The early returns — based on in-person votes — tended to place Trump in the lead. But Biden gradually pulled ahead as more votes came in, especially from mail-in ballots that were disproportionately utilized by Democrats. Mail-in votes generally take longer for county officials to open and process, especially in Pennsylvania, where election workers were not allowed to begin processing them until Election Day.
The shifting leads, and slow-arriving ballots, created a torturous wait. It also gave Trump an opening to launch baseless allegations that the election was being stolen. “I had such a big lead in all of these states late into election night, only to see the leads miraculously disappear as the days went by,” he complained on Twitter on Friday evening. “Perhaps these leads will return as our legal proceedings move forward!”
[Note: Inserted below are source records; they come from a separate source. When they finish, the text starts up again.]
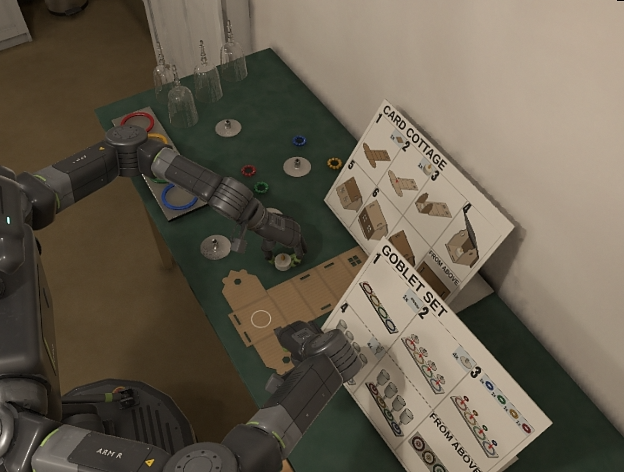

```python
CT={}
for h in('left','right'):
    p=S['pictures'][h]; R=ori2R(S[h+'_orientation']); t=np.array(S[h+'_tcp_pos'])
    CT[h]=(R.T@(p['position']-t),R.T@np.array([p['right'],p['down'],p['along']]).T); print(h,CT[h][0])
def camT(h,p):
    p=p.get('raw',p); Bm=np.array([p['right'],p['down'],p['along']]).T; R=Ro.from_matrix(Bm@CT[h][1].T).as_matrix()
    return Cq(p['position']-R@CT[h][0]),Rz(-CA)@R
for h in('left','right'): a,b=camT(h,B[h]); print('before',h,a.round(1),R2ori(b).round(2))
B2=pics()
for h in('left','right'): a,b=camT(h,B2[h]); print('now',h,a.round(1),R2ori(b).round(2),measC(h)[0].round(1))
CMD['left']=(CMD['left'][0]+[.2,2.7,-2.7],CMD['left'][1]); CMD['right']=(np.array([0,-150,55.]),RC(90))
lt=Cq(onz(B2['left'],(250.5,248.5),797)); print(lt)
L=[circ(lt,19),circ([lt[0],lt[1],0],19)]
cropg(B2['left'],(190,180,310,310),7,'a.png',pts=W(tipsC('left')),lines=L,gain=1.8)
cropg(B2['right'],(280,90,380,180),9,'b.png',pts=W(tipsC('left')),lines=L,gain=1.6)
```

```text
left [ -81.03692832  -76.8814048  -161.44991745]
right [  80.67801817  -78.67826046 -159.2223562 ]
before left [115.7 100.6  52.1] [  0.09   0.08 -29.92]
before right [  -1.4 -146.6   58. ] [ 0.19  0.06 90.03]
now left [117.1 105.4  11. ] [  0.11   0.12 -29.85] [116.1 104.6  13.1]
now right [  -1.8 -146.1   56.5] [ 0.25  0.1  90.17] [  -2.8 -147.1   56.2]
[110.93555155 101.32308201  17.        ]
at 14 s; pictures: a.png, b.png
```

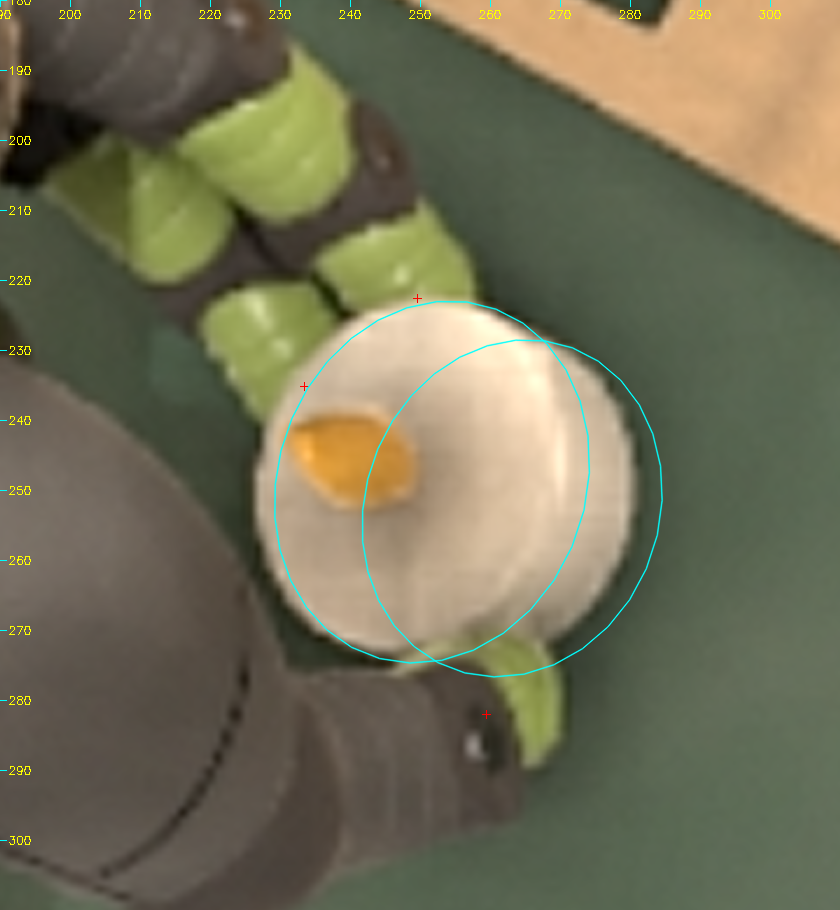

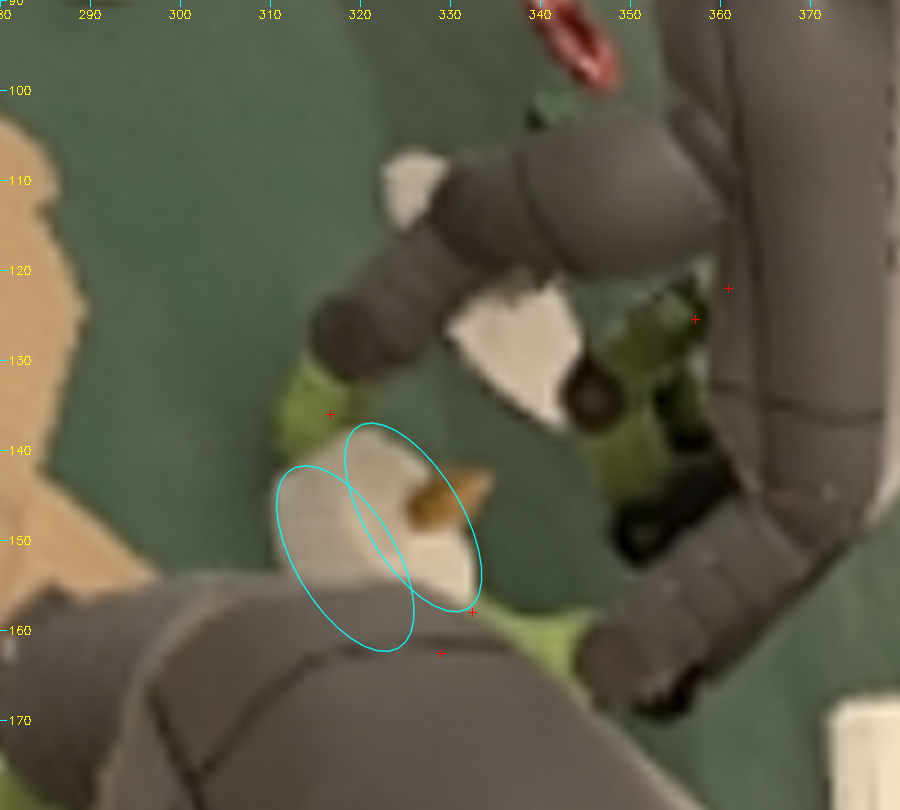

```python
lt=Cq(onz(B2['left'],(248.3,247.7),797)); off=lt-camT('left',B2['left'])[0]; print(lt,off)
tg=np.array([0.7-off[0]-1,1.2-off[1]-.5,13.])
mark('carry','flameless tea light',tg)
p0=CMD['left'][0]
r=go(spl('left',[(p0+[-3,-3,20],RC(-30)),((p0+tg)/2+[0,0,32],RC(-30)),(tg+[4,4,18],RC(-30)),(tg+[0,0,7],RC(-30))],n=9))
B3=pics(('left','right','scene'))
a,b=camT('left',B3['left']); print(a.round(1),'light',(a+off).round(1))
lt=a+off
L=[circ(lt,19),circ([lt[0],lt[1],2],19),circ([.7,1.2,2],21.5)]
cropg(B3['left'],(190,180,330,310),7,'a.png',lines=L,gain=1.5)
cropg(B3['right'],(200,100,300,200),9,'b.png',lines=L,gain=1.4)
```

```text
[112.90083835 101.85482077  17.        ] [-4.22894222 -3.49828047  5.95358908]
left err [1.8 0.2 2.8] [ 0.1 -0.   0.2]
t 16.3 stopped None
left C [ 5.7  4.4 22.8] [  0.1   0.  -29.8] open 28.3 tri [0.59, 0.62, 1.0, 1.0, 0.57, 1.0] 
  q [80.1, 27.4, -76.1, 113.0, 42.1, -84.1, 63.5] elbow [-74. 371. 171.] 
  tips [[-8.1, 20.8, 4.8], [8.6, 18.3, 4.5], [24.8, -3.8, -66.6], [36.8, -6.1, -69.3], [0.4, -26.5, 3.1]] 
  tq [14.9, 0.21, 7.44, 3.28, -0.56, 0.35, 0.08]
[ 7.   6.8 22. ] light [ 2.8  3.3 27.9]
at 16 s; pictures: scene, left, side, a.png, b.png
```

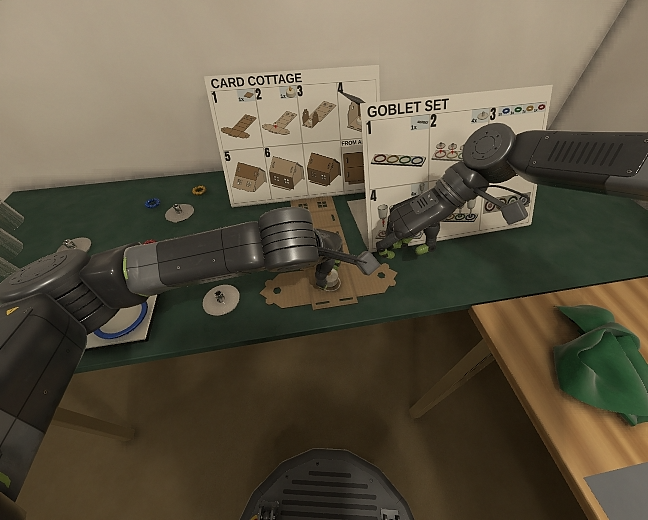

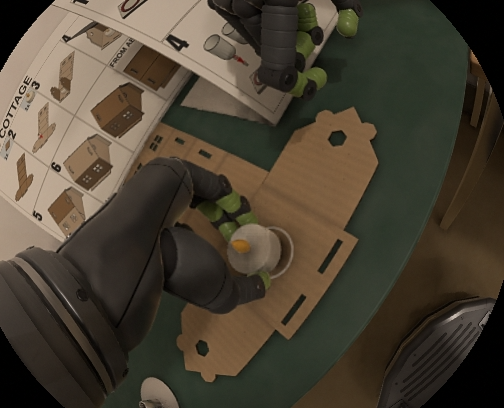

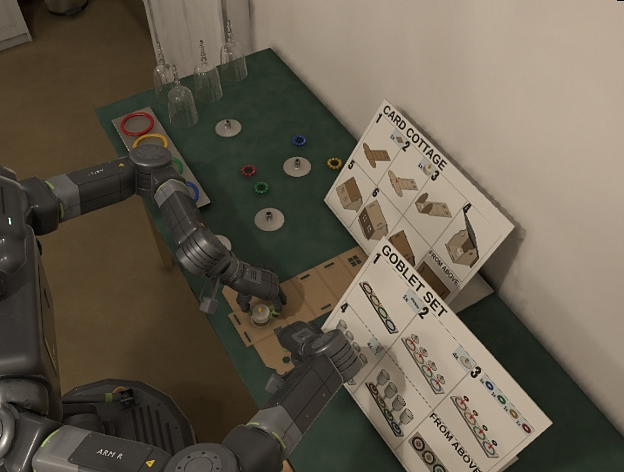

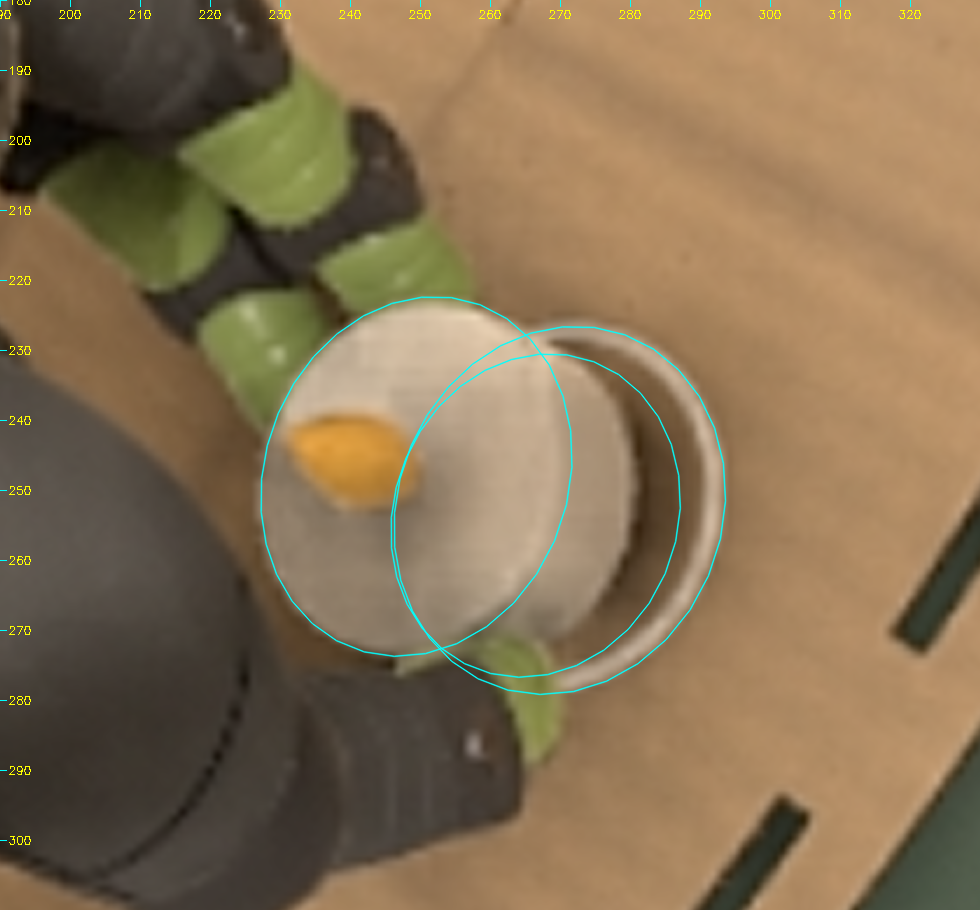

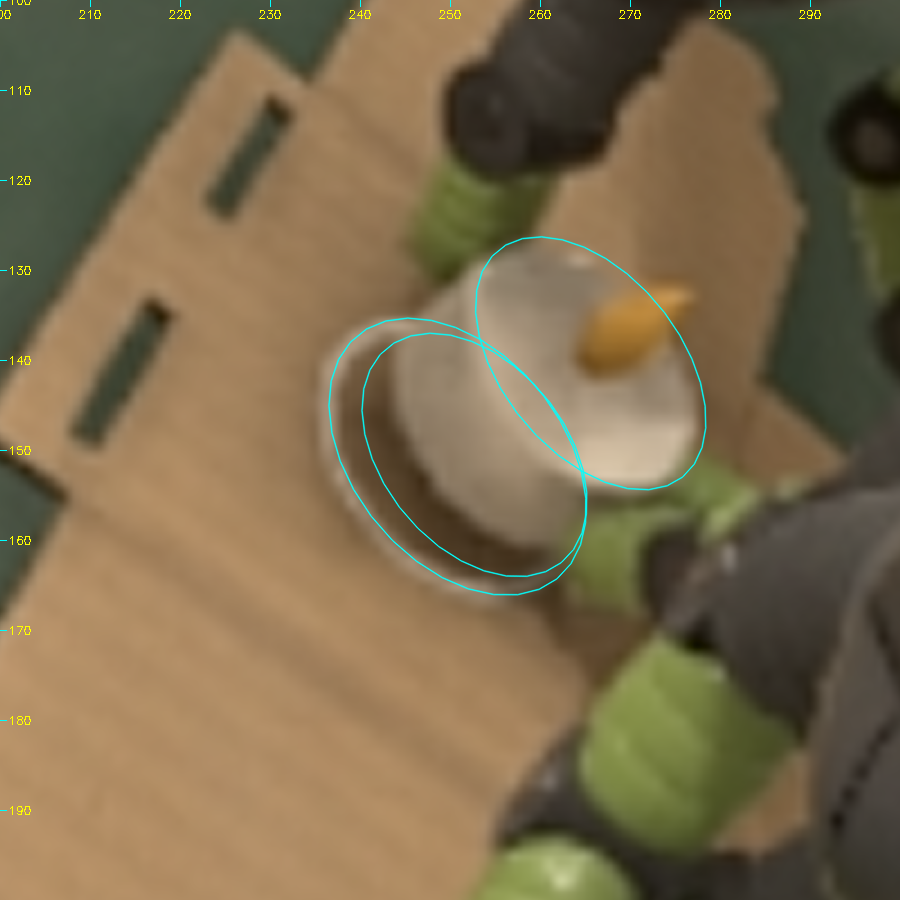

But others thought news organizations were being far too cautious in not declaring Biden the winner. Some smaller news outlets powered by research company Decision Desk HQ made the call Friday morning that Biden won.
“Does anyone think this wouldn’t have been called hours ago if roles were reversed and there was no fear that the loser would demagogue and incite crazies against the news outlet?” Tim Miller, who is part of a group called Republican Voters Against Trump, asked on Friday afternoon.
Fox declined to make an official comment on its late call. But a network spokesperson pointed to its early call on Arizona and Nevada as evidence of its independence. The network also noted a comment by its political director, Chris Stirewalt, who amid attacks on Fox by Trump’s campaign said the network was “serene and pristine” in declaring Arizona for Biden.